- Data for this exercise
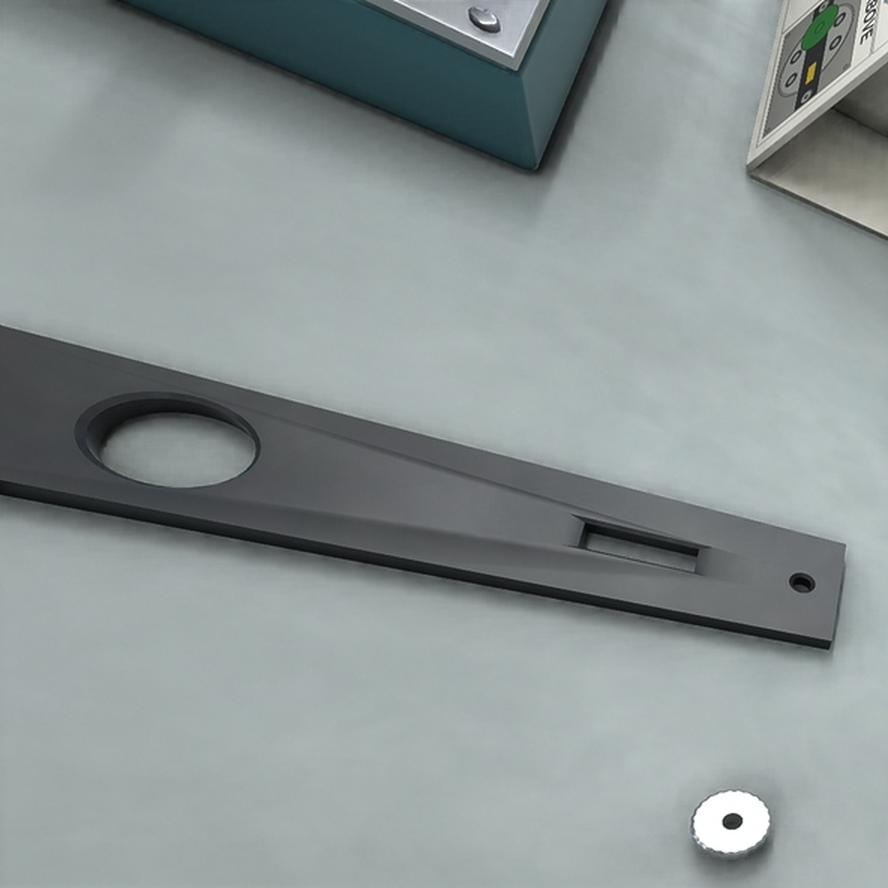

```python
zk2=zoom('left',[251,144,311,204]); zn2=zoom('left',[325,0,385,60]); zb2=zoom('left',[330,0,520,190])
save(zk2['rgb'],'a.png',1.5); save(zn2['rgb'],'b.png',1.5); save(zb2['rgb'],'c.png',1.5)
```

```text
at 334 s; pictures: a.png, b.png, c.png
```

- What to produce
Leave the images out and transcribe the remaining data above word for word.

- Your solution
```python
zk2=zoom('left',[251,144,311,204]); zn2=zoom('left',[325,0,385,60]); zb2=zoom('left',[330,0,520,190])
save(zk2['rgb'],'a.png',1.5); save(zn2['rgb'],'b.png',1.5); save(zb2['rgb'],'c.png',1.5)
```

```text
at 334 s; pictures: a.png, b.png, c.png
```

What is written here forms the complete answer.